If We Make It Through December— Merle Haggard

#365Songs: December 24th

If we make it through December
Everything’s gonna be all right, I know
It’s the coldest time of winter
And I shiver when I see the falling snow
If we make it through December
Got plans to be in a warmer town come summertime
Maybe even California
If we make it through December, we’ll be fine

I’ll start by saying I’ve always liked Christmas music. In theory. Back before every store, commercial, and internet ad started playing the same songs over and over beginning in September. I know, I know, I sound Grinchy, and perhaps I am, a tad, but it’s just too much for far too many months.

But in all seriousness, it’s a season that brings with it a lot of bittersweet emotions. Nostalgia is a bitch this time of year, thinking of all those Christmases long ago, surrounded by those now lost to death, politics, and time.

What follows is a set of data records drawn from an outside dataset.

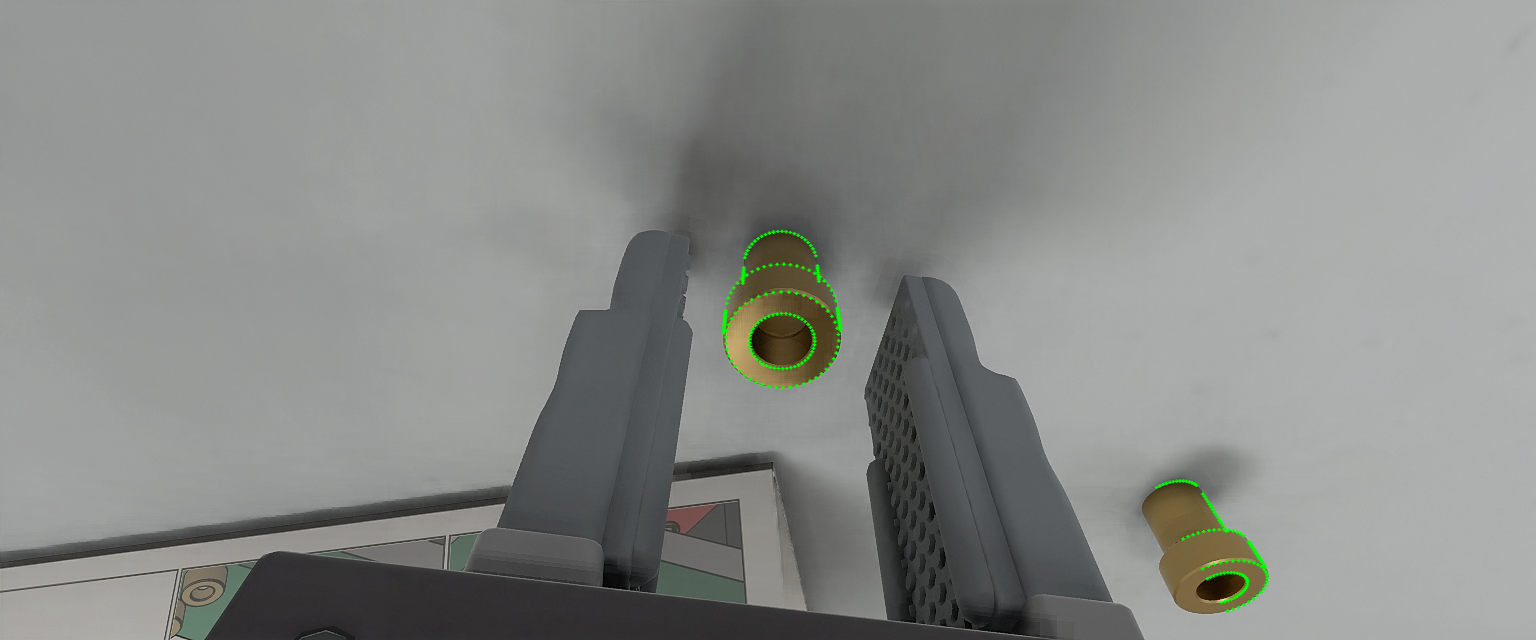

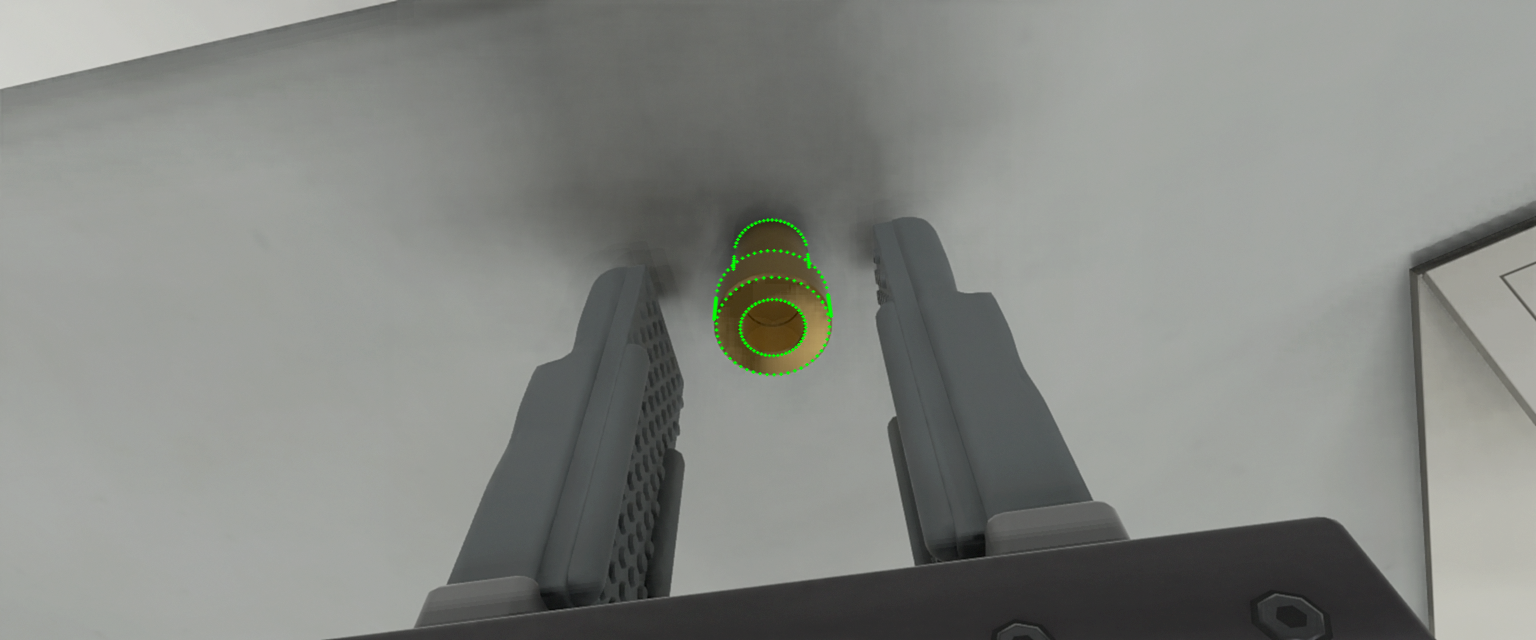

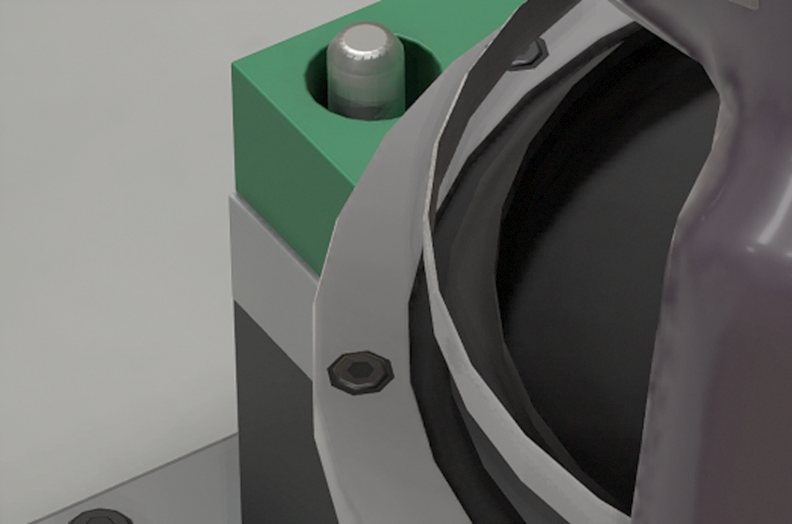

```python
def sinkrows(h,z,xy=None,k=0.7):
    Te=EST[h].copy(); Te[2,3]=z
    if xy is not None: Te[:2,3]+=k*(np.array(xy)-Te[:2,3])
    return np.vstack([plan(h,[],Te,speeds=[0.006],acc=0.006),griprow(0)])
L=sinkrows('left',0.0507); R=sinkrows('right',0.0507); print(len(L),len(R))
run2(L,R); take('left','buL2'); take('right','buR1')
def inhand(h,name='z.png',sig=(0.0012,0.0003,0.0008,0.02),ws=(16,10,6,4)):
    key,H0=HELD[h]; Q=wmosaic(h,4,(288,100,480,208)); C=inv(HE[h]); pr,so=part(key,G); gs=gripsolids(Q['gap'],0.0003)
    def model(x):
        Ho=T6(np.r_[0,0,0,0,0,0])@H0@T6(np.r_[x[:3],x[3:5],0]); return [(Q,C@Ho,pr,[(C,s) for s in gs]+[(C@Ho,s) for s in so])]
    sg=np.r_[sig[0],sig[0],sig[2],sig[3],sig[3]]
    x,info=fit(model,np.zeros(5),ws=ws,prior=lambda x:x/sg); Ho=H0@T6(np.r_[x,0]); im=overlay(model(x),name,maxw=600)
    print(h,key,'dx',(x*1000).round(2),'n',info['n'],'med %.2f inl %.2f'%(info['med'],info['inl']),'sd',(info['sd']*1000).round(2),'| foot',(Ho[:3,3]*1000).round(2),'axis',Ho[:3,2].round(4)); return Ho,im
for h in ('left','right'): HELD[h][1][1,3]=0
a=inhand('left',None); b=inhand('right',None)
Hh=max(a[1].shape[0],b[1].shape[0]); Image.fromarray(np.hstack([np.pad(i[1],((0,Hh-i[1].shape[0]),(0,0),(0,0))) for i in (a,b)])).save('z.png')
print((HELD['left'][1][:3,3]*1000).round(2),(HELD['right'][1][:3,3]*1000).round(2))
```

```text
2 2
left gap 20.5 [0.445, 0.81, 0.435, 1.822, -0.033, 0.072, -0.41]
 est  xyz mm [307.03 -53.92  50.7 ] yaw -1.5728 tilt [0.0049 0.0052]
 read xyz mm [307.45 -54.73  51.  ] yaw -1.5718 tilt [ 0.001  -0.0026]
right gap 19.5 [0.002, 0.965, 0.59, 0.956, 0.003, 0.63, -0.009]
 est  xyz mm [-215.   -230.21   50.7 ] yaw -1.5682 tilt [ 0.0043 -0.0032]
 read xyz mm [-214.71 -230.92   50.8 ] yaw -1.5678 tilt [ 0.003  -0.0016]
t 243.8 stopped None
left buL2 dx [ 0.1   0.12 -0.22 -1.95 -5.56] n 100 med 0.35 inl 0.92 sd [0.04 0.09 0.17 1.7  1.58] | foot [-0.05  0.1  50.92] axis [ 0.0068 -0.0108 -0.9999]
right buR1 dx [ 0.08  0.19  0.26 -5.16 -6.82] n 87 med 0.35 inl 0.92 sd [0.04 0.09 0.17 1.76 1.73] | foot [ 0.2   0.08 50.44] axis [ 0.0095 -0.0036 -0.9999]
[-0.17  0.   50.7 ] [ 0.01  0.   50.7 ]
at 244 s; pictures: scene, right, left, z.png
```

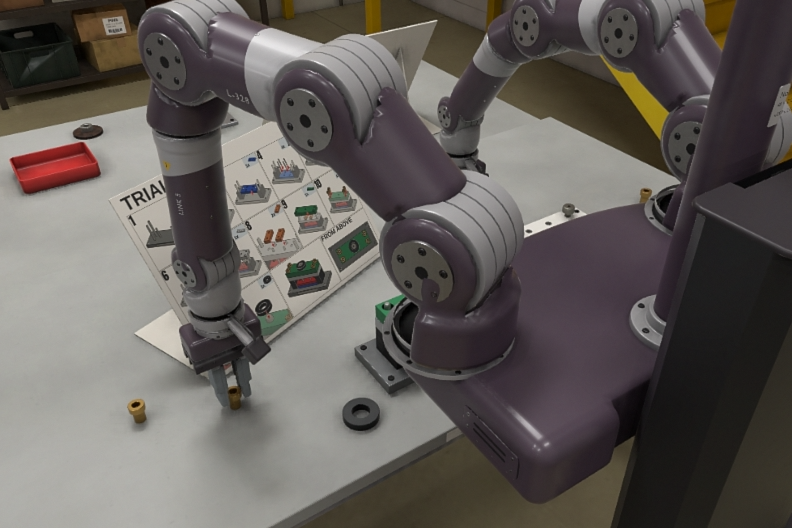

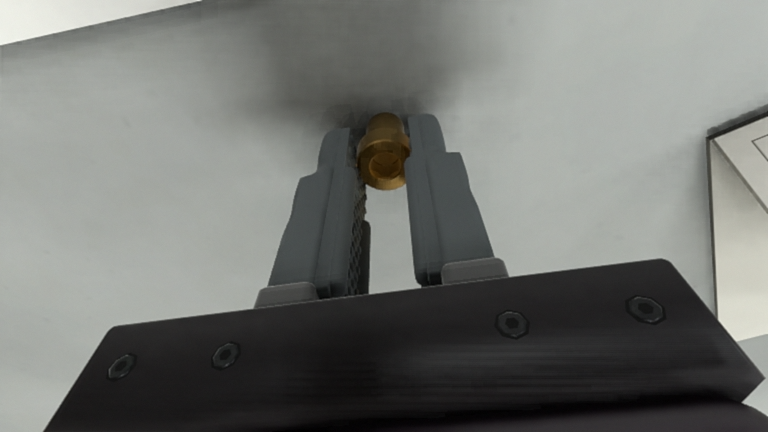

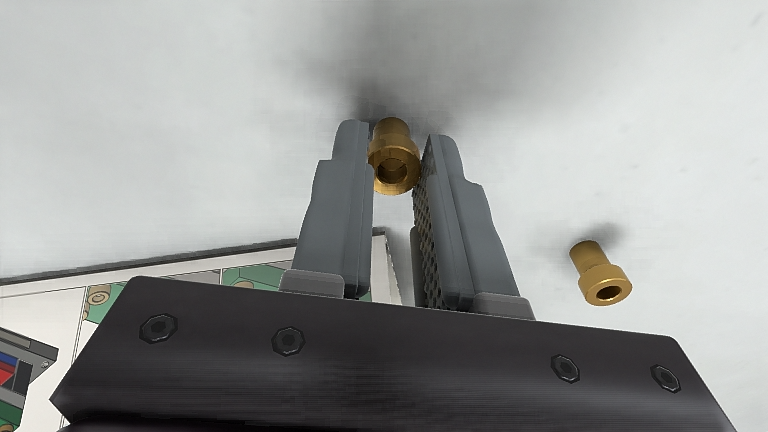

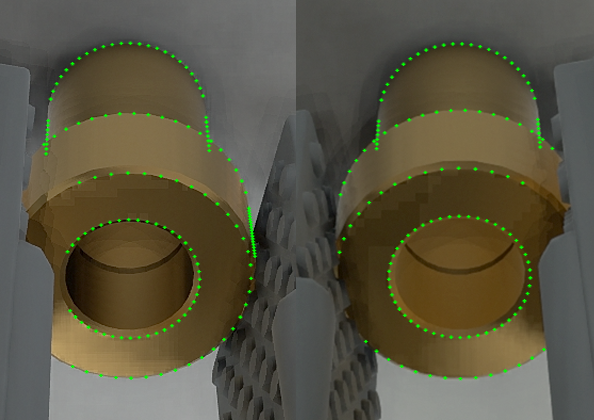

This was, after all, my Mother’s favorite time of year, and yet, aside from those early Christmas morning moments when she watched my sister and me open gifts — a year’s worth of savings revealed all at once — she never seemed to be having all that much fun. So much stress, so many people to please, jello molds to labor over.*

*This requires an aside. My mother made a seven layer jello mold, all the colors, with sour cream or some white shit like it between the layers. No, really, think about this. You can’t dump all that into one mold and then just fridge that muddled mess. You need to boil a color, wait for it to cool, put it in the dish, then wait for it to harden. Then, add the white shit. Let that cool. Then repeat, over and over, until you reach seven layers. This jello mold process, an annual affair, was the only time my mother was capable of murder, and it was an endless process, a “leave the house and don’t come back until she’s done” experience.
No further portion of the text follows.